Entre la paz absoluta y la guerra total existe un abanico de formas de agresión que habilitan la violencia y la atrocidad. Los últimos 500 años están marcados por un traqueteo constante de incursiones, expediciones punitivas, operaciones fronterizas, patrullas de control, acciones de “autodefensa”, violencia disuasoria, justicia retributiva y campañas de despojo. Desde los soldados que la ejecutaron hasta los grandes tratadistas, los imperios elaboraron un lenguaje para argumentar que esa violencia no era la guerra, sino que estaba destinada a evitarla. Conceptos de hoy como “ataque preventivo”, “derecho a defenderse”, “operación militar especial” u “objetivos estratégicos” se nos presentan como agresiones contenidas pero necesarias para mantener la paz. Según Benton, estas nomenclaturas contemporáneas conectan con una larga genealogía imperial que busca, en última instancia, justificar la violencia extrema al margen de las reglas de la guerra.

La capacidad de síntesis de Benton le permite, en algo más de 300 páginas, recorrer conflictos menores en lugares y tiempos tan distintos como la Oriola de 1306, la Jamaica de 1660, la India de 1748 o el Río de la Plata de 1831. La conquista española de América tampoco escapa a su análisis. Tras la promulgación de las Leyes de Burgos de 1512, que regulaban la guerra contra los indígenas americanos, proliferaron entre los conquistadores españoles estratagemas y subterfugios legales para amparar la violencia selectiva y brutal. Hernán Cortés se cuidaba de informarle al monarca español que “no quería guerra”; sus acciones, decía, respondían a la autodefensa y al castigo. Tras una tregua informal con la ciudad Cholula, Cortés reunió a sus habitantes en el patio central para acusarles de estar preparando un ataque y de haber negociado una falsa tregua. Las “leyes reales”, sostuvo Cortés, dictaban castigo “y que por su delito que han de morir”. La masacre de cholultecas desarmados que siguió se presentó como legítima defensa y como ruptura punible de la tregua. Era violencia en nombre de la paz. No es casualidad que, en el cénit de la conquista española de América, el término “pacificación” entrara en el léxico español para designar las acciones contra los indígenas: conquista mediante la paz.

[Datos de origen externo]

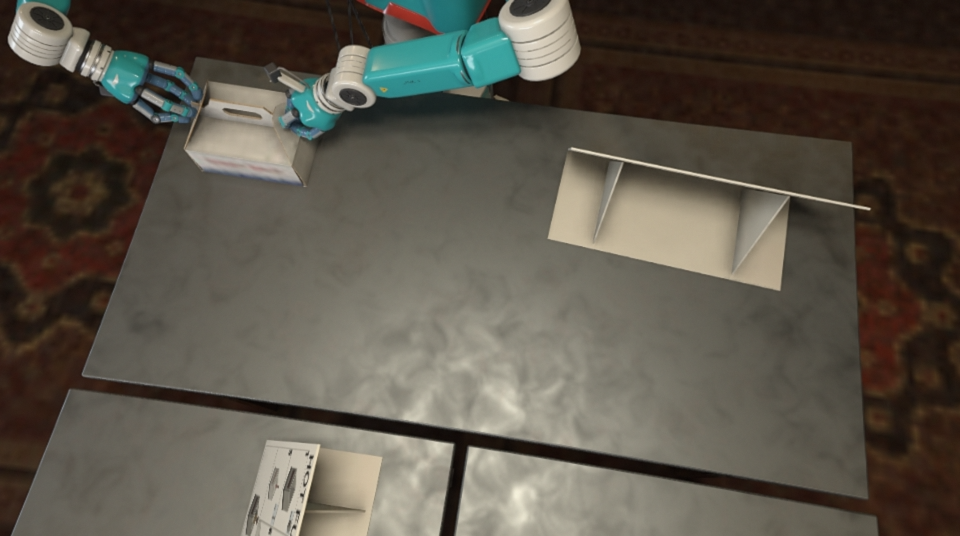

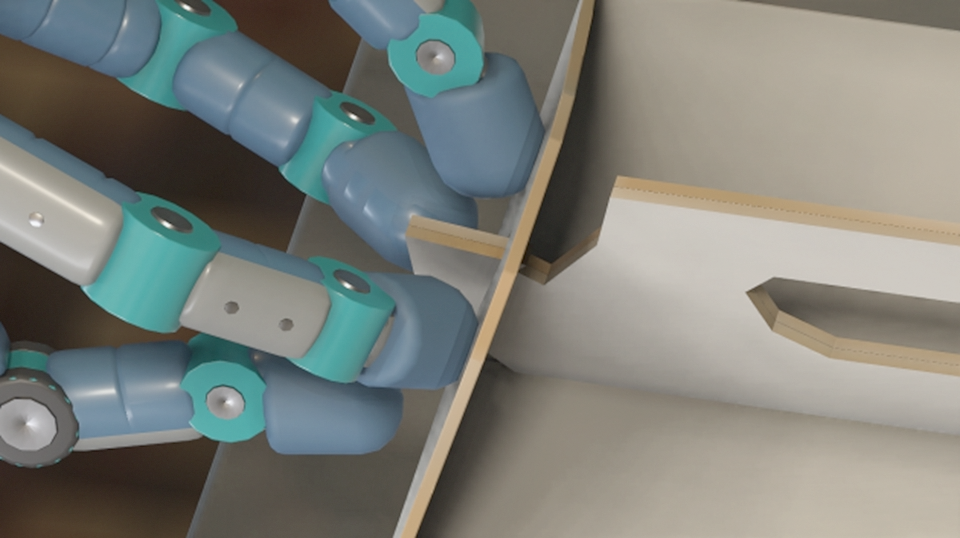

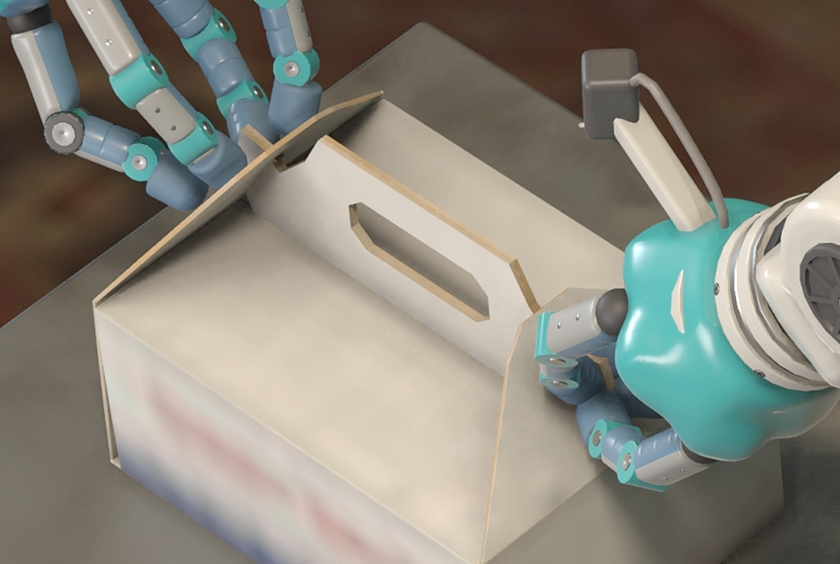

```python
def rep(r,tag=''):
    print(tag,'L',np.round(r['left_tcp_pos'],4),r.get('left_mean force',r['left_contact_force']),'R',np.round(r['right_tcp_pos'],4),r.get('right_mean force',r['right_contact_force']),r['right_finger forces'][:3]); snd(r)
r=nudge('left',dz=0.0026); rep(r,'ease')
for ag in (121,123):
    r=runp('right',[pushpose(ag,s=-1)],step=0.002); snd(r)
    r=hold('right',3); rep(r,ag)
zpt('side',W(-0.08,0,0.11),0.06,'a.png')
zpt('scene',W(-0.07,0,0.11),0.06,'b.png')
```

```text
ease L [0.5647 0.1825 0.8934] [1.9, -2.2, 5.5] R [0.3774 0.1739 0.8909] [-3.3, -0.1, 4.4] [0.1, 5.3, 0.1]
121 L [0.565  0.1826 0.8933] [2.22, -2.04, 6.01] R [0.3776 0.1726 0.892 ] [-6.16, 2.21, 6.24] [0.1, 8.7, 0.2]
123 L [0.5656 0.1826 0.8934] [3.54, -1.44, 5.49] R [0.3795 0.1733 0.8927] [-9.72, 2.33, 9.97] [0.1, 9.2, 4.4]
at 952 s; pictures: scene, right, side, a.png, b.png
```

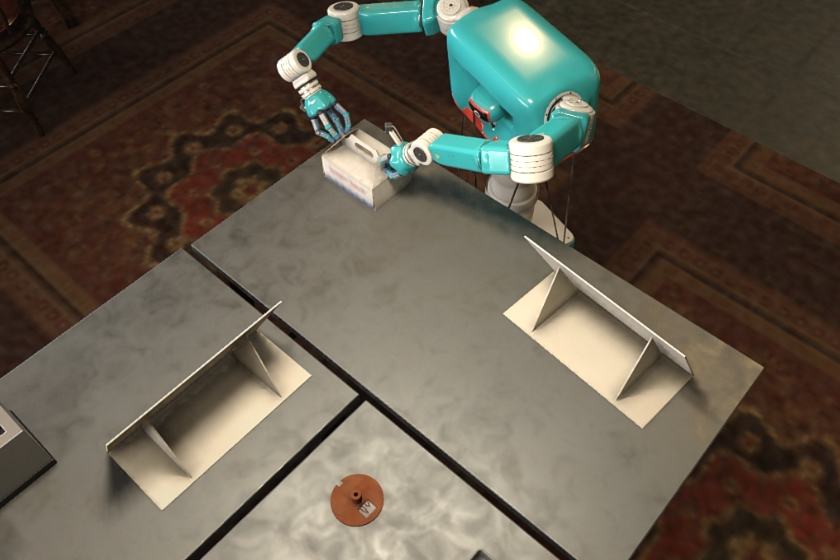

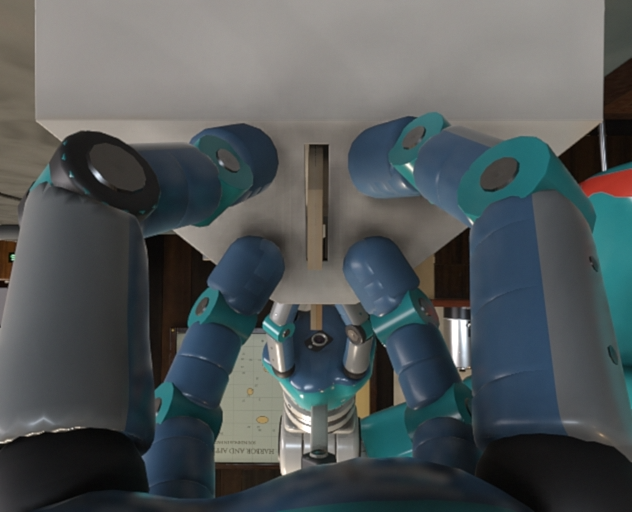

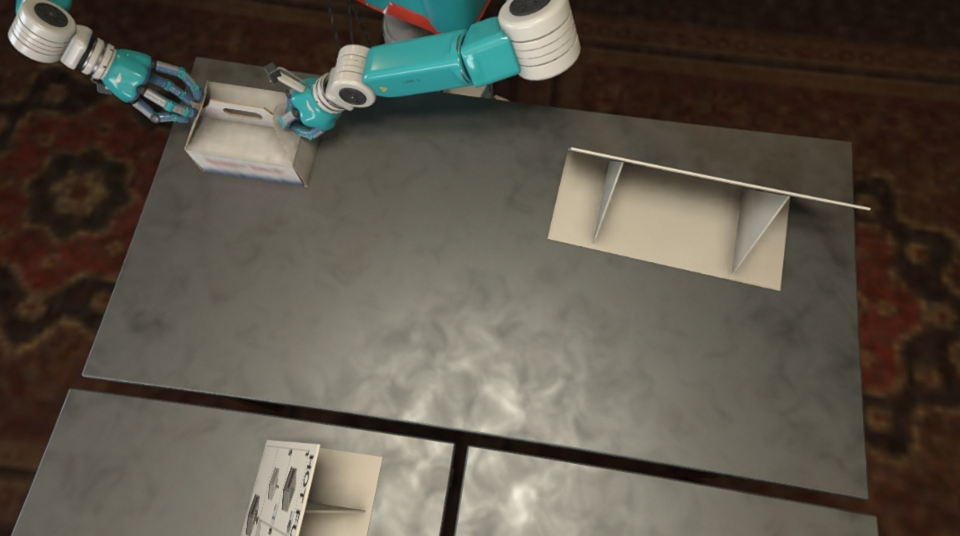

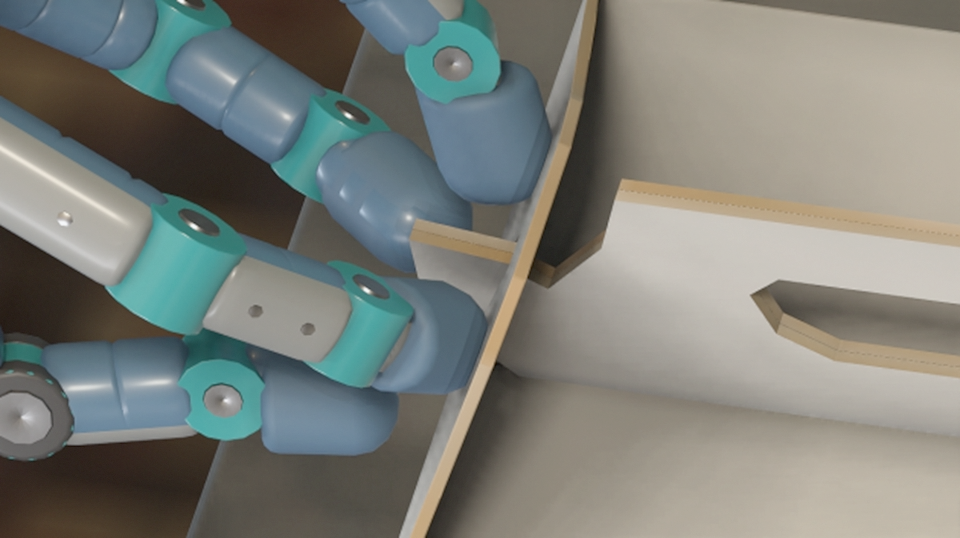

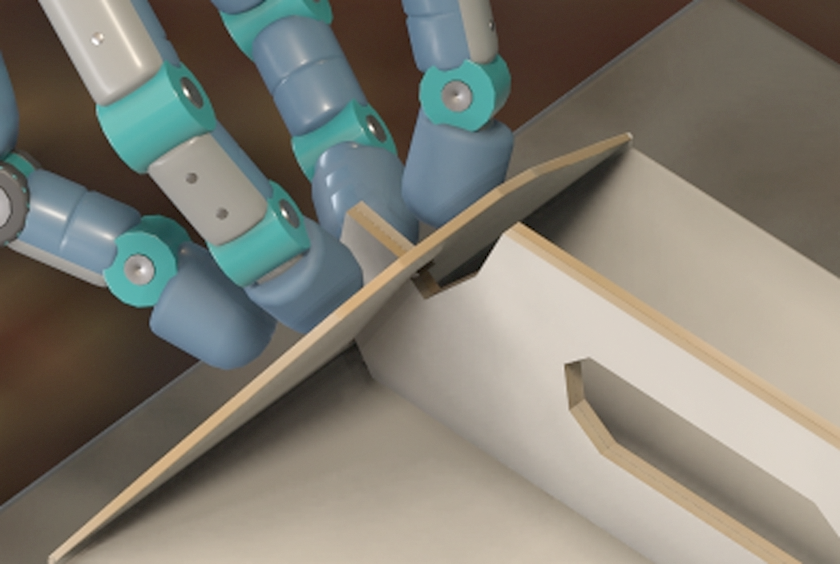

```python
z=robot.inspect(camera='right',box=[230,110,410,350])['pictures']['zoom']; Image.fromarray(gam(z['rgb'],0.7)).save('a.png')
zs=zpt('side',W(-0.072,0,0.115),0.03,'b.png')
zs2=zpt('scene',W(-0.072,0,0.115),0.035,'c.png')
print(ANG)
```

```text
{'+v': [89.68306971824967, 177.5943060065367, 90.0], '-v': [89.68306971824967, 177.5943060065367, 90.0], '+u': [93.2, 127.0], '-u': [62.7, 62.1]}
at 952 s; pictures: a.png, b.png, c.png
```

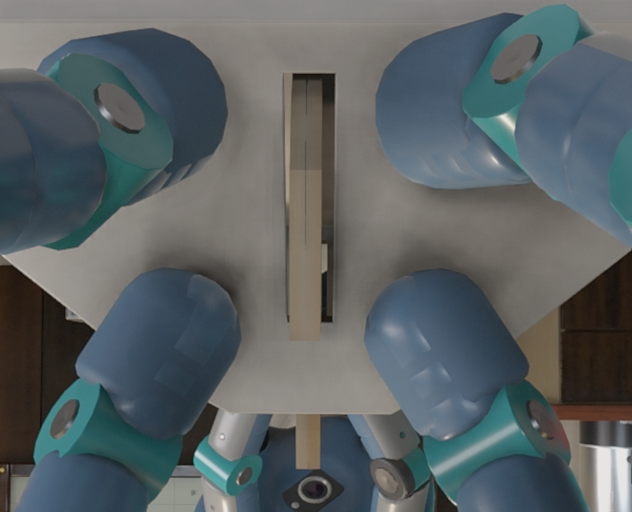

Con el siglo XIX la escala se volvió global y la violencia se administró con un andamiaje jurídico cada vez más sofisticado. El imperio británico se presentaba como un propagador de la ley que garantizaba un marco legal justo para todos los implicados en un conflicto. Sin embargo, la protección de los súbditos británicos en cualquier parte del mundo se convirtió, mediante una secuencia jurídica metódica, en campañas violentas en favor de los intereses británicos. Cuando el gobierno británico intervino en 1823 en la isla de Tasmania para poner fin a la violencia entre colonos y aborígenes previno a los primeros de que solo podían actuar en defensa propia. Pronto la definición de autodefensa sufrió serias distorsiones. Ante la expansión hacia nuevas tierras por parte de los colonos, el gobierno británico dio la orden de que los aborígenes debían “ser alentados a retirarse” hacia zonas no colonizadas. De este modo se redefinía automáticamente a los aborígenes que no se apartaban de las tierras de asentamiento blanco como enemigos que habían provocado el ataque al no retirarse. El frenesí de reparto de tierras fue acompañado así de expediciones de “caza” por parte de los colonos amparadas por el derecho de autodefensa británico. Este patrón, que llevó a los aborígenes de Tasmania al borde del exterminio, se repitió a lo largo del siglo XIX y XX en todas las latitudes del planeta.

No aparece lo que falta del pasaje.